Summary of possible climate adaption strategies
Blue strategies Green strategies Measures on buildings Technical measures to change the material properties
Irrigation of green areas Roof greening Facade greening Heat insulation roof materials (cool roofs)
Construction of fountains and water areas Planting of new trees Climate change adapted materials on buildings Climate change adapted materials for asphalt (cool pavements)
Implementation of new green areas White streets

The analysis differentiates by the time of day, the season, as well as a range of atmospheric conditions (such wind conditions, cloud cover, and heat days). Coupling with climate change emission scenarios (from IPCC report) makes it possible to compare the current conditions with the expected conditions from 2050 (optionally 2085).

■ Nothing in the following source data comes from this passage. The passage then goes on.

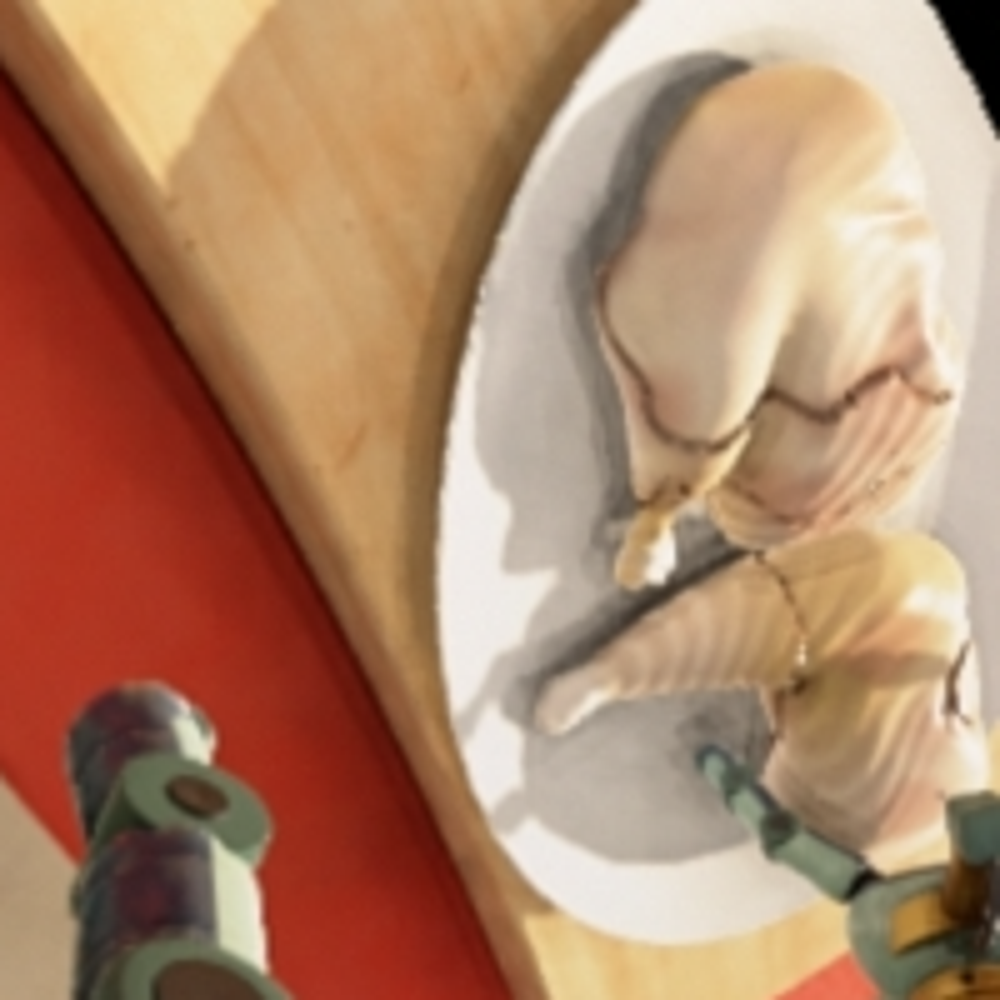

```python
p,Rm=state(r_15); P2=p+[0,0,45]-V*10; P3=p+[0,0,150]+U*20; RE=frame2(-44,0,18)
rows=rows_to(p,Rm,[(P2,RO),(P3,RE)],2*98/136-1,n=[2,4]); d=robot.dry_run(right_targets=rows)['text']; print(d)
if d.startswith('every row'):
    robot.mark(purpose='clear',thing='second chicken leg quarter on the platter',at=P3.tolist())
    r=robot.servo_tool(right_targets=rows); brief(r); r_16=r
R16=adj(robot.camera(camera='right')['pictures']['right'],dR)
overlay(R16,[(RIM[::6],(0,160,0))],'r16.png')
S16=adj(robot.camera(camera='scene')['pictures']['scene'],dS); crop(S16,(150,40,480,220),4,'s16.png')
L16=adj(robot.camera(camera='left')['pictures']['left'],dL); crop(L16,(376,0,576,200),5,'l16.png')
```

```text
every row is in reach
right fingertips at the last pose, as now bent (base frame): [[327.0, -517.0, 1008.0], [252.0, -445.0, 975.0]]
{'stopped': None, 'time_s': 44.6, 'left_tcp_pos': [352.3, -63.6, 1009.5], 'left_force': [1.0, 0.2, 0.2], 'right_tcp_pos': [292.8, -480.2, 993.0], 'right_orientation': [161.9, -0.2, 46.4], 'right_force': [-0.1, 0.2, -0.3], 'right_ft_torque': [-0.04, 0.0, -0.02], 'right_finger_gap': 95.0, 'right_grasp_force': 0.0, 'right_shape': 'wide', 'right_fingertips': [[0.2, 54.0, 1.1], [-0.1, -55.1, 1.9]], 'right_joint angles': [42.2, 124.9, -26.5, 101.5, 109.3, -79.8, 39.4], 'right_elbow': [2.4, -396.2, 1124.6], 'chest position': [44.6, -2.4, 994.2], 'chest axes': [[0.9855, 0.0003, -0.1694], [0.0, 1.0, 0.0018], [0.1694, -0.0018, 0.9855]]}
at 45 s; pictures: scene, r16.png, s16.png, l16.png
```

This way, the different impacts of climate change, with and without adaption measures, can be estimated. Data is provided via a web repository (e.g., OneDrive) as csv files and png files (or similar). This service can also distinguish between one-dimensional (1D) point-specific analyses, and two-dimensional (2D) area-analyses.

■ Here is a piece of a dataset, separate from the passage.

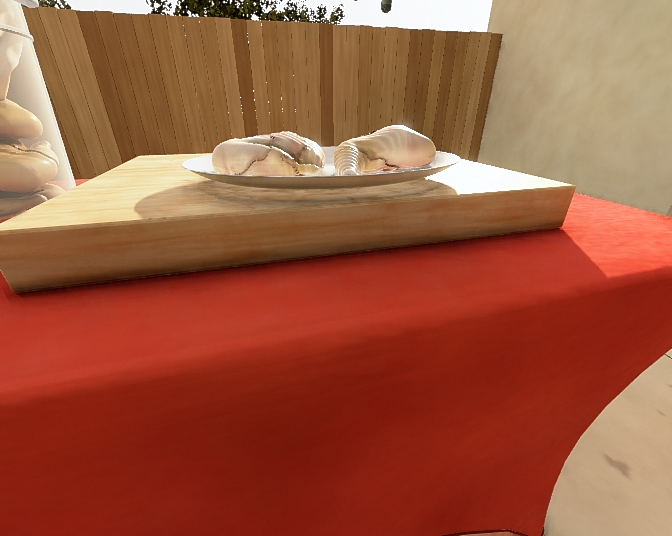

Whilst 1D analyses focus on one specific and representative location, the 2D analyses cover an area for which climate change adaption measures are combined.

The results are then presented to the city representatives so that they can decide on the most desirable measures for climate adaptation, which can be afterwards implemented by the city.

Technical approach

The analysis is conducted via SUEWS, based on air temperature measurements in the surrounding of the area of interest. The analysis provides results for the surface temperature and the air temperature.

Firstly, a reference simulation of the current state of the area is carried out. In addition, multiple “sensitivity runs” are subsequently conducted, in which the surface of the area is artificially modified. Artificial surface modification changes important surface-specific material properties such as albedo, emissivity, thermal conductivity, and others.

The differences (before – after) in the variables of surface temperature and air temperature are determined by a difference calculation.

ΔT=Tsens-Tref

where Tsens is the temperature of the sensitivity run (after adaption) and Tref is the temperature of the reference simulation (before adaption).

(Note: In the graph, mitigation strategies are demonstrated instead of adaption strategies).

In total, 3 different groups of parameters can be changed:

  1. The climate change adaption strategy
  2. The climate change adaption option
  3. The extent of the adjustment measure

In order to test the effectiveness of the planned climate change adaptation measure, the area of the adaptation can be adjusted for size within the model. This allows questions to be answered, for example, how the temperature reduction changes if the considered area is doubled or halved. The temperature reduction due to the adaptation measure is simulated for the area of the adaptation measure, and then extrapolated to the entire area.

Surface temperature and air temperature are displayed for the following conditions:

  • Time of day: day vs. night conditions
  • Seasons: summer vs. winter conditions
  • Radiation: cloudy vs. sunny conditions
  • Wind: windy conditions vs. no wind
  • Current conditions vs. conditions in 2050
  • All results will be presented in the form of charts, maps or tables with trends, extremes and frequency distributions.